From Shaun Tan, The Arrival. Source: www.shauntan.net
Kavafis’ poem balances the evidence of the arrival against the threat of never-coming. The city prepares itself. The city – which is us, the learning individuals – adorns itself. The king, the senators, the consuls, the praetors, the people – all of them ready to kneel before the force of the unbeatable barbarian, the stranger that comes, the technology that would teach us. Throughout the poem, there’s a long litany of things lost and regretted, a background voice constantly wailing, Hey, what’s going on? What’s happening to all these things we know? Why have they stopped working? Then in the end the charm breaks. The barbarians never come. To the perplexing reality of this missed arrival, which leaves everyone and everything suspended in mid-air, the poem answers:

“And now, what’s going to happen to us without barbarians?
They were, those people, a kind of solution.”



After Kavafis

I like to think about the adventure of writing coming to us in the terms of Kavafis’ poem. There’s a list of institutions which prepare themselves for the encounter with writing and which, in the meantime, prepare us for the same. There’s the family, of course: the first members of society, the closest to us, who already show us the proof of writing’s existence before we have had a chance of seeing writing at all. They are literate before us, in the sense of a chronological priority, but also in the sense of a demonstrative priority: their literacy stands before us, as proof, as promise, as threat, as model.
Then there’s the proof of our names, another prophecy.
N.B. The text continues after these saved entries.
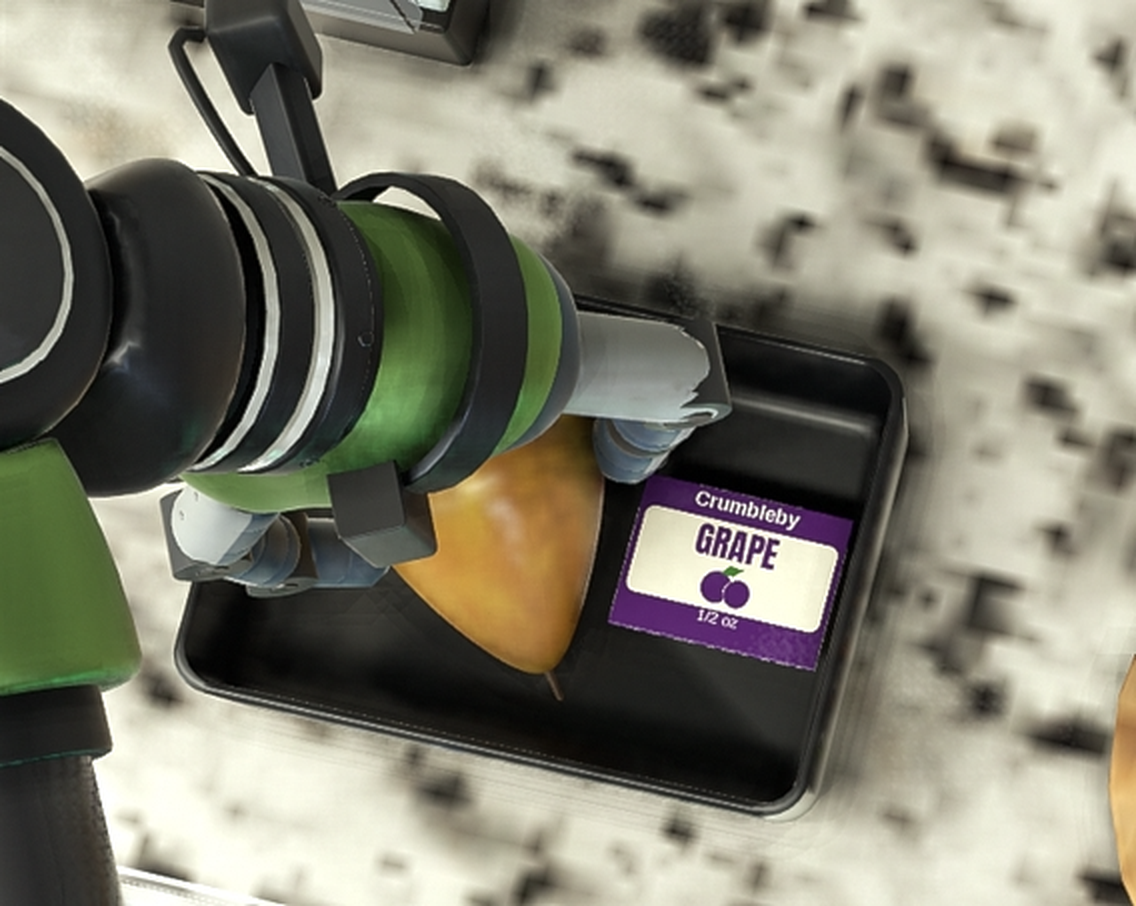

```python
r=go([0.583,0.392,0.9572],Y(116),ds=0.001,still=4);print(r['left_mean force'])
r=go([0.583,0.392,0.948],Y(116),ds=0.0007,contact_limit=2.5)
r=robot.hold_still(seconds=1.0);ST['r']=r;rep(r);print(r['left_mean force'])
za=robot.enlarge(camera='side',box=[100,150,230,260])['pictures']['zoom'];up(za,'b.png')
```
We come upon ourselves, so to speak, through the realization that we are recordable, that there is a name given to us so as to be easier for the others to point us out. Not to remember us – because remembering takes into account physical traits –, but to point us out. As named creatures, we are pointed out. Made of points as if of full stops. We are creatures whose relevance is given by their ability to become signs on a piece of paper.
Then, for those who attend religious rituals, there is the proof of sacred texts. All religions teach through scriptures: through things that have been written, whether by other humans or through the direct agency of divine emanations. They too indicate how writing will be coming to us, how we are going to experience it when we’ll be face-to-face with it. We learn, here and now, that the first thing we’ll ever write will be our own name.

Source: Goins, Writer
And then, of course, the schools – impossible to circumvent. What’s central to the concept of literacy is that through the techniques we learn in schools (of writing, of composing, of using rhetoric to persuade, and so on) we lay traps to catch this eternal visitor, writing. There’s always a trick to be mastered in order to capture the visitor. For instance, the trick of using drawing techniques for the reproduction of letters. Or the trick Dominic pointed out last week on this blog, of using boxes to assure that writing doesn’t go out of bounds; that it stays nicely caged, tamed, subjected, imprisoned. This, like all the forms mentioned above, is pre-scribed writing. Scribed, or scripted, before us (once again, as a chronological, as well as a demonstrative priority).

Writing is a kind of solution. But unlike the kingdom in Kavafis’ poem, we know exactly what writing is a solution of, since we have lived to see the consequences. We are ourselves the consequences of writing, the proof of its solution. We are the solution.